A&A bietet bei der Darstellung des Triebwerks zwei Varianten: bei geschlossenem Front-Kühlergrill ist die Sache mit nur einem, die Motorhaube nach vorne abschließenden Bauteil, schnell erledigt. Wählt man die zweite Variante, bei der Motorblock, Motoraufhängung, Auspuffanlage etc. detailliert nachgebaut werden, ist mit einigem an Mehraufwand zu rechnen. Ich hab für diese Variante optiert. Belohnt wird man mit einem eindrucksvoll tiefen Einblick in die Motorverkleidung und auf die erste Zylinderreihe, vom aufwendig gefertigten Rest sieht man dagegen nichts.
Schön wäre gewesen, die Kanzel geöffnet zeigen zu können. Was ich den Bausätzen dieses Herstellers andererseits hoch anrechne, sind die mitgelieferten und präzise passenden Maskierfolien für die Klarsichtteile. Lobend erwähnt muss auch die Qualität der Decals werden! Diese sind wirklich top, die Verarbeitung ist eine Freude.

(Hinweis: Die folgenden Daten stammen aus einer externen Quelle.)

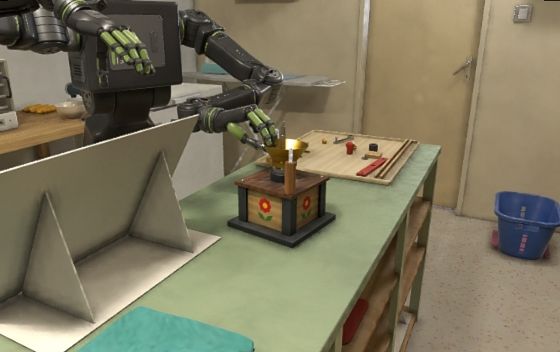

Abschließend darf ich diesen Bausatz allen empfehlen, die ein wenig Erfahrung im Umgang mit den Anforderungen eines short-run Bausatzes haben und an einem interessanten und bis dato in Herstellerkatalogen sowie auf Ausstellungstischen unterrepräsentierten Flugzeugtyp haben. Mir selbst haben der Bau und die Auseinandersetzung mit der Yak-11 jedenfalls ausnehmend gut gefallen!